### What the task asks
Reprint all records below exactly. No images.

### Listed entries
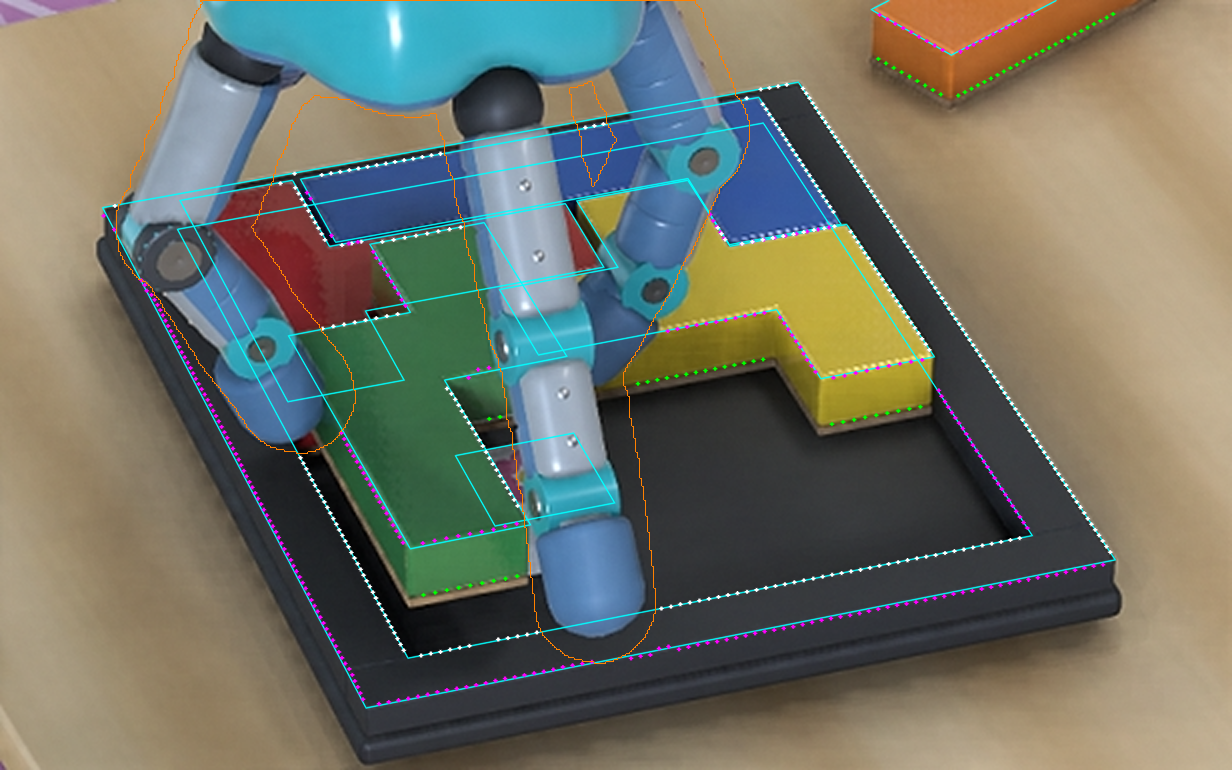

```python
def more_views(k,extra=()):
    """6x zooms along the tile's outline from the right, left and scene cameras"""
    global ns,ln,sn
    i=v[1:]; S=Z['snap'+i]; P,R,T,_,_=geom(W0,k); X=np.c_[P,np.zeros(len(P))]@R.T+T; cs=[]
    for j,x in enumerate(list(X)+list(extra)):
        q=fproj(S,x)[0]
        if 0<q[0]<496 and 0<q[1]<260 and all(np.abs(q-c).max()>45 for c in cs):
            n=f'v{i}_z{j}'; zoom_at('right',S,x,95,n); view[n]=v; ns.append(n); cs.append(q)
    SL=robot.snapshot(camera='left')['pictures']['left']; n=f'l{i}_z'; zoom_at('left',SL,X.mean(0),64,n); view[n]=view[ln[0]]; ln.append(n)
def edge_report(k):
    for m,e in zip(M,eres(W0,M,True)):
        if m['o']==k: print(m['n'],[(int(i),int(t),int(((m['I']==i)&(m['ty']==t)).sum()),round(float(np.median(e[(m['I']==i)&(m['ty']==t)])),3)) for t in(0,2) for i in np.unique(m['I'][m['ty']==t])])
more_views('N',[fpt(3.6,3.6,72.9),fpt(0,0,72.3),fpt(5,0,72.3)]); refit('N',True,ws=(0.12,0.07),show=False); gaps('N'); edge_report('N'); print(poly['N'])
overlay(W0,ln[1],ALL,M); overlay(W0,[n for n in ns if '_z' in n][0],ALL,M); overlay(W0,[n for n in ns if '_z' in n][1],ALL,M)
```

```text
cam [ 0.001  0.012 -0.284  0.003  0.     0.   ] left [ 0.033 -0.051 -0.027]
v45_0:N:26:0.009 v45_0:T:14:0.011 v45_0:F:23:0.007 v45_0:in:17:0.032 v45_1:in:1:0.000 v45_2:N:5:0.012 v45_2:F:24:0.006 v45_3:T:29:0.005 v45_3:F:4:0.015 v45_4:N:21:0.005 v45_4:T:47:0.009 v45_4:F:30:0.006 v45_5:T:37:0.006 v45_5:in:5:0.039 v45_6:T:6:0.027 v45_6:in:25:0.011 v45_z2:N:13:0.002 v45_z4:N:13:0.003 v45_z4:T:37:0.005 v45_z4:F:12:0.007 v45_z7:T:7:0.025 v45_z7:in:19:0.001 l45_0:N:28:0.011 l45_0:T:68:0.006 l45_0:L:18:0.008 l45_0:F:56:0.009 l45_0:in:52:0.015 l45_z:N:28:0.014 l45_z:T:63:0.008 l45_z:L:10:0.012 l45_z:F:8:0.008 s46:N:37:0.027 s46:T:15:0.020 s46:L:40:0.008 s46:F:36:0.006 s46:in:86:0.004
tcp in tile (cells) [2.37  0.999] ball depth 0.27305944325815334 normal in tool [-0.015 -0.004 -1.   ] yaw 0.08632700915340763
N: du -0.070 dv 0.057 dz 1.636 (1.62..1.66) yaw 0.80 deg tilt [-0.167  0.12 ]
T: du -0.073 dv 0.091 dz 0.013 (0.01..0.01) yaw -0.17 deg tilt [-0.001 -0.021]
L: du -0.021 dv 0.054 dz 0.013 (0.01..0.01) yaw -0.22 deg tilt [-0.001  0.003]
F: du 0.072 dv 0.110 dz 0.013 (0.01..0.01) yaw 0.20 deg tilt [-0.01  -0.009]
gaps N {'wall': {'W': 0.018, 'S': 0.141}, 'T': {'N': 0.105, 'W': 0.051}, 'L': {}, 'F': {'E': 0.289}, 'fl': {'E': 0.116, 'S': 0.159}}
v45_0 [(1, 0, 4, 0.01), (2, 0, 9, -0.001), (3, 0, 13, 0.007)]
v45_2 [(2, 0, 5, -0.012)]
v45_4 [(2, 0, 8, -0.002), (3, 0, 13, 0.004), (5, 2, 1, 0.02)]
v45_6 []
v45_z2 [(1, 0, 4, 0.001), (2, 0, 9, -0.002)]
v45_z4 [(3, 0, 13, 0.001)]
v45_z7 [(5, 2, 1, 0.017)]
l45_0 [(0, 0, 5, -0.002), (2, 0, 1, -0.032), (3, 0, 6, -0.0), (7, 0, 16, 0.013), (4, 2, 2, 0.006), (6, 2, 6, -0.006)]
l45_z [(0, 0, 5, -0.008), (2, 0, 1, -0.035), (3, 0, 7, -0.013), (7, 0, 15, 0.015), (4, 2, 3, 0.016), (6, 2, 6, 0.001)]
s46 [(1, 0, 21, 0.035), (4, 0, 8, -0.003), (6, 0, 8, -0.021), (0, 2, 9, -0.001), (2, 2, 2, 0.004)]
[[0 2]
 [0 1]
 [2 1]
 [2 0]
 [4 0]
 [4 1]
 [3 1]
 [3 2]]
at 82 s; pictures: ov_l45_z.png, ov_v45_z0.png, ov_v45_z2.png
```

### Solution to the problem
```python
def more_views(k,extra=()):
    """6x zooms along the tile's outline from the right, left and scene cameras"""
    global ns,ln,sn
    i=v[1:]; S=Z['snap'+i]; P,R,T,_,_=geom(W0,k); X=np.c_[P,np.zeros(len(P))]@R.T+T; cs=[]
    for j,x in enumerate(list(X)+list(extra)):
        q=fproj(S,x)[0]
        if 0<q[0]<496 and 0<q[1]<260 and all(np.abs(q-c).max()>45 for c in cs):
            n=f'v{i}_z{j}'; zoom_at('right',S,x,95,n); view[n]=v; ns.append(n); cs.append(q)
    SL=robot.snapshot(camera='left')['pictures']['left']; n=f'l{i}_z'; zoom_at('left',SL,X.mean(0),64,n); view[n]=view[ln[0]]; ln.append(n)
def edge_report(k):
    for m,e in zip(M,eres(W0,M,True)):
        if m['o']==k: print(m['n'],[(int(i),int(t),int(((m['I']==i)&(m['ty']==t)).sum()),round(float(np.median(e[(m['I']==i)&(m['ty']==t)])),3)) for t in(0,2) for i in np.unique(m['I'][m['ty']==t])])
more_views('N',[fpt(3.6,3.6,72.9),fpt(0,0,72.3),fpt(5,0,72.3)]); refit('N',True,ws=(0.12,0.07),show=False); gaps('N'); edge_report('N'); print(poly['N'])
overlay(W0,ln[1],ALL,M); overlay(W0,[n for n in ns if '_z' in n][0],ALL,M); overlay(W0,[n for n in ns if '_z' in n][1],ALL,M)
```

```text
cam [ 0.001  0.012 -0.284  0.003  0.     0.   ] left [ 0.033 -0.051 -0.027]
v45_0:N:26:0.009 v45_0:T:14:0.011 v45_0:F:23:0.007 v45_0:in:17:0.032 v45_1:in:1:0.000 v45_2:N:5:0.012 v45_2:F:24:0.006 v45_3:T:29:0.005 v45_3:F:4:0.015 v45_4:N:21:0.005 v45_4:T:47:0.009 v45_4:F:30:0.006 v45_5:T:37:0.006 v45_5:in:5:0.039 v45_6:T:6:0.027 v45_6:in:25:0.011 v45_z2:N:13:0.002 v45_z4:N:13:0.003 v45_z4:T:37:0.005 v45_z4:F:12:0.007 v45_z7:T:7:0.025 v45_z7:in:19:0.001 l45_0:N:28:0.011 l45_0:T:68:0.006 l45_0:L:18:0.008 l45_0:F:56:0.009 l45_0:in:52:0.015 l45_z:N:28:0.014 l45_z:T:63:0.008 l45_z:L:10:0.012 l45_z:F:8:0.008 s46:N:37:0.027 s46:T:15:0.020 s46:L:40:0.008 s46:F:36:0.006 s46:in:86:0.004
tcp in tile (cells) [2.37  0.999] ball depth 0.27305944325815334 normal in tool [-0.015 -0.004 -1.   ] yaw 0.08632700915340763
N: du -0.070 dv 0.057 dz 1.636 (1.62..1.66) yaw 0.80 deg tilt [-0.167  0.12 ]
T: du -0.073 dv 0.091 dz 0.013 (0.01..0.01) yaw -0.17 deg tilt [-0.001 -0.021]
L: du -0.021 dv 0.054 dz 0.013 (0.01..0.01) yaw -0.22 deg tilt [-0.001  0.003]
F: du 0.072 dv 0.110 dz 0.013 (0.01..0.01) yaw 0.20 deg tilt [-0.01  -0.009]
gaps N {'wall': {'W': 0.018, 'S': 0.141}, 'T': {'N': 0.105, 'W': 0.051}, 'L': {}, 'F': {'E': 0.289}, 'fl': {'E': 0.116, 'S': 0.159}}
v45_0 [(1, 0, 4, 0.01), (2, 0, 9, -0.001), (3, 0, 13, 0.007)]
v45_2 [(2, 0, 5, -0.012)]
v45_4 [(2, 0, 8, -0.002), (3, 0, 13, 0.004), (5, 2, 1, 0.02)]
v45_6 []
v45_z2 [(1, 0, 4, 0.001), (2, 0, 9, -0.002)]
v45_z4 [(3, 0, 13, 0.001)]
v45_z7 [(5, 2, 1, 0.017)]
l45_0 [(0, 0, 5, -0.002), (2, 0, 1, -0.032), (3, 0, 6, -0.0), (7, 0, 16, 0.013), (4, 2, 2, 0.006), (6, 2, 6, -0.006)]
l45_z [(0, 0, 5, -0.008), (2, 0, 1, -0.035), (3, 0, 7, -0.013), (7, 0, 15, 0.015), (4, 2, 3, 0.016), (6, 2, 6, 0.001)]
s46 [(1, 0, 21, 0.035), (4, 0, 8, -0.003), (6, 0, 8, -0.021), (0, 2, 9, -0.001), (2, 2, 2, 0.004)]
[[0 2]
 [0 1]
 [2 1]
 [2 0]
 [4 0]
 [4 1]
 [3 1]
 [3 2]]
at 82 s; pictures: ov_l45_z.png, ov_v45_z0.png, ov_v45_z2.png
```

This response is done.